The attorneys general of New York and New Jersey have now subpoenaed FIFA as part of an investigation into its ticketing practices. New York City mayor Zohran Mamdani secured a symbolic concession — 1,000 tickets at $50 each, distributed by ballot exclusively to city residents — which amounts to roughly 1.6 percent of MetLife Stadium’s sellable capacity. It is the only citywide access program of its kind announced for the entire tournament.

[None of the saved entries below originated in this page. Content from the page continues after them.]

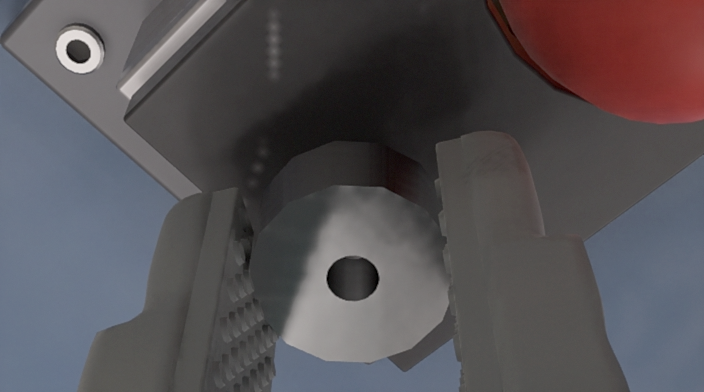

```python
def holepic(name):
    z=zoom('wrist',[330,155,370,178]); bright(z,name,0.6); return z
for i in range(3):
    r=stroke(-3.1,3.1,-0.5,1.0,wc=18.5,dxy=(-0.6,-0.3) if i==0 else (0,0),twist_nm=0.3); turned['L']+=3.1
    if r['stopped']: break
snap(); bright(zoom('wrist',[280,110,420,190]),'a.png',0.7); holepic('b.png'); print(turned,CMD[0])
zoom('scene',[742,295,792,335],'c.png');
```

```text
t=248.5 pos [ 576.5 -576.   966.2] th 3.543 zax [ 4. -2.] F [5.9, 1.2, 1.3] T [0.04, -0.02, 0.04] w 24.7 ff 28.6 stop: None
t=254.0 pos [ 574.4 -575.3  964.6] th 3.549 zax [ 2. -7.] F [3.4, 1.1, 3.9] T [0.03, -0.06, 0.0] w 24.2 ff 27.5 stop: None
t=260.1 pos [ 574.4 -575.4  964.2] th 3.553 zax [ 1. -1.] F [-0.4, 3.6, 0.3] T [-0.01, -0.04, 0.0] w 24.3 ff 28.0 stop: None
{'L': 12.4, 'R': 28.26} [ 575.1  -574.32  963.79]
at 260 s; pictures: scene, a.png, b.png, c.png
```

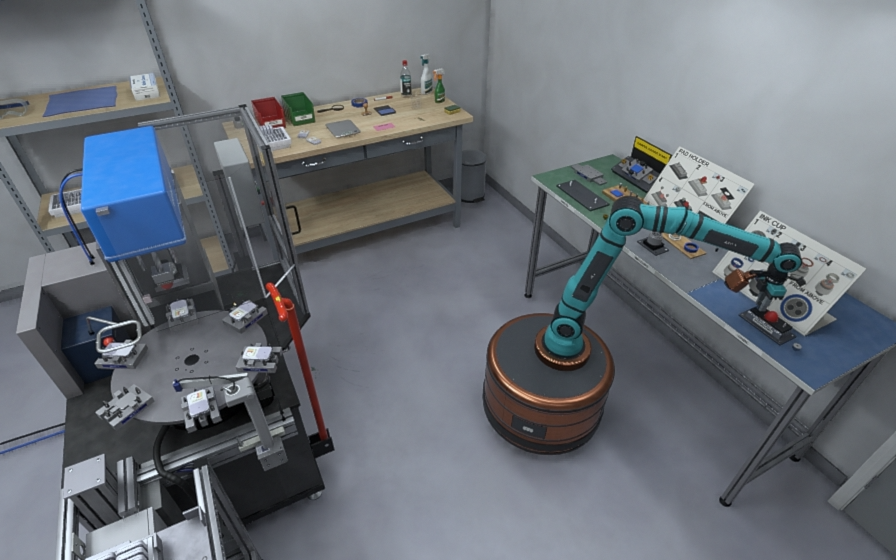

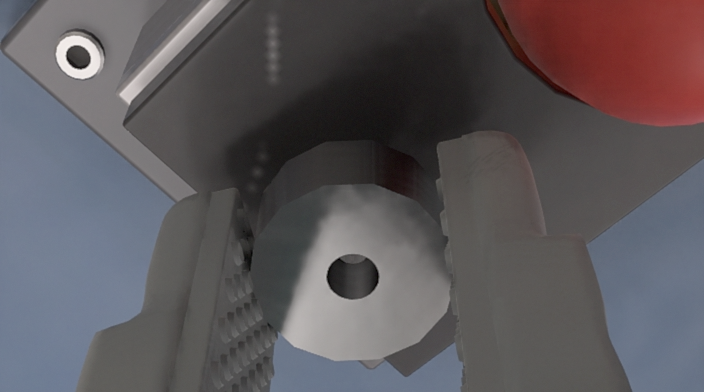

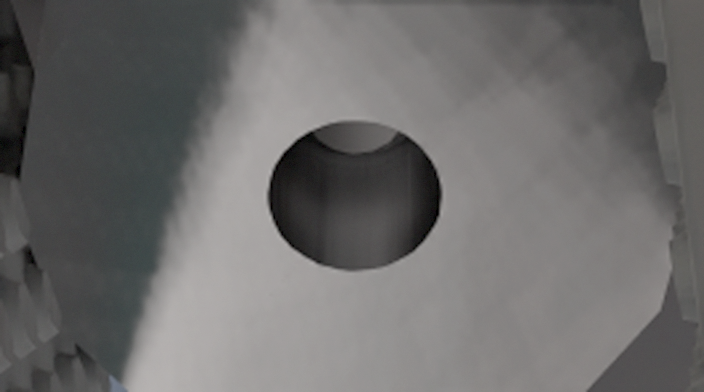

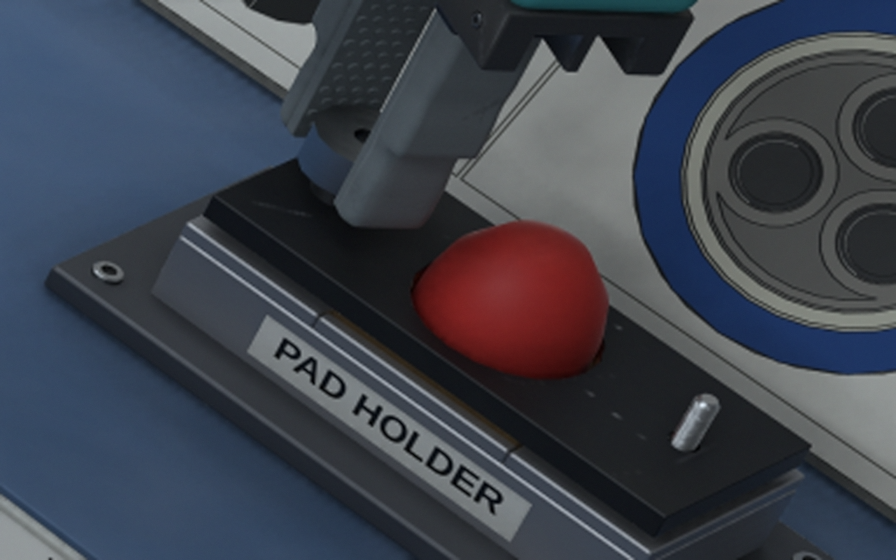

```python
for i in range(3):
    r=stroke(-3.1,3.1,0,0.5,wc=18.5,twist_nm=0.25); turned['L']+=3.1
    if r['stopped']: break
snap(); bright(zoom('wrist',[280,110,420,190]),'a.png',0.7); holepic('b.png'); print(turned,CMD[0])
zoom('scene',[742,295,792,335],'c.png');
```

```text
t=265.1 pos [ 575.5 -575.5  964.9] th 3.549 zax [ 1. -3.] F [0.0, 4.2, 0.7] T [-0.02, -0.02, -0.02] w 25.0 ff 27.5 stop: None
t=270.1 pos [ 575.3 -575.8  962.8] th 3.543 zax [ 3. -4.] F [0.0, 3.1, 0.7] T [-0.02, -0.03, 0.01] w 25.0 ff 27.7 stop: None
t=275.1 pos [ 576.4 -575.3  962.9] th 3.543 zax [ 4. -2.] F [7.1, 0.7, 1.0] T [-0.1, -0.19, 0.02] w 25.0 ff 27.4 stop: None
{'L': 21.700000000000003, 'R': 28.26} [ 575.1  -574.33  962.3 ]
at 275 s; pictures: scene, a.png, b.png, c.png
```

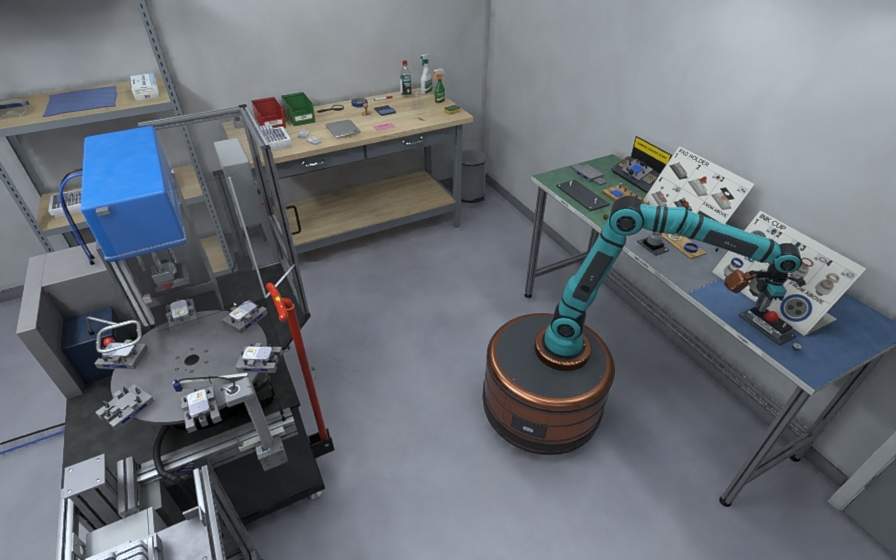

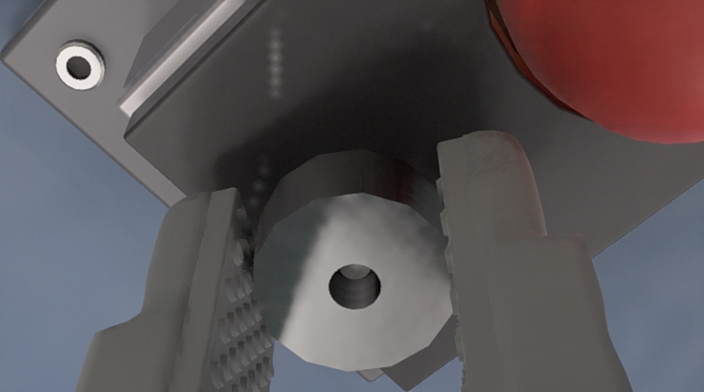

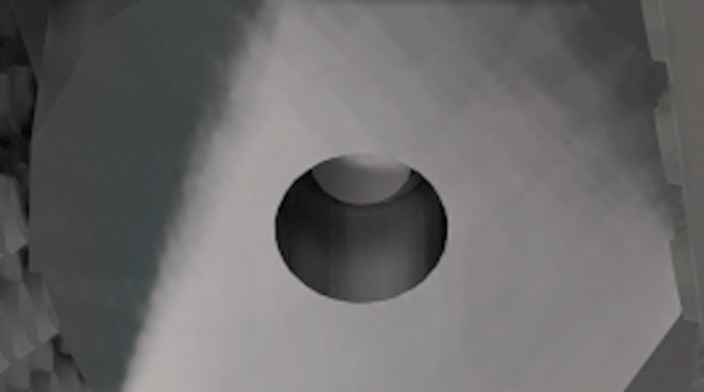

In the meantime, immigrant rights advocates in all 11 U.S. host cities are mobilizing not to welcome fans — but to protect them. Rapid response networks of immigration attorneys have been established. The “No ICE in the Cup” campaign is organizing ICE-free watch parties. UNITE HERE Local 11, the union representing 2,000 workers at SoFi Stadium in Los Angeles, has lodged a formal complaint with the National Labor Relations Board over FIFA’s sharing of workers’ biometric data with ICE, and is threatening to strike. More than 120 civil society groups — including the ACLU — have issued international travel warnings about “serious rights violations” in the current political climate, including “arbitrary denial of entry and risk of arrest, detention and/or deportation.” The Committee to Protect Journalists has compiled a legal-support hotline specifically for reporters covering the tournament. Trump administration officials have declined to rule out ICE arrests near stadiums, despite assurances from Rubio that agents will not operate inside venues.
At least 19 people have died in ICE custody in the United States so far this year. This is the backdrop against which the best players in the world will take the field.
And yet — and this is what makes the moment genuinely painful for anyone who has watched the HBO documentary — the United States team itself is a different story entirely.
U.S. Against the World offers a portrait of a USMNT squad that is, in many ways, the antithesis of the political environment in which it now competes. The players are young and multicultural, ethnically diverse, several born outside the country or in the United States to immigrant parents. They are the physical embodiment of the country’s immigrant story — the very story that the administration running the tournament has spent years working to foreclose. They are humble and hungry, aware of their underdog status in the global game, eager to prove themselves on the biggest stage. Under different circumstances, in a different political moment, they would be the team the world wanted to see succeed: scrappy American kids taking on the old football superpowers of Europe and South America.
It is the particular cruelty of this World Cup that the squad itself — those kids, that documentary, those stories — represents exactly the America the world would love to embrace. An America of open arms and mixed heritage, of ambition earned rather than inherited, of a country made stronger by the people who came to it from elsewhere. That America is on the pitch every time the USMNT plays. It is not, at the moment, running the tournament.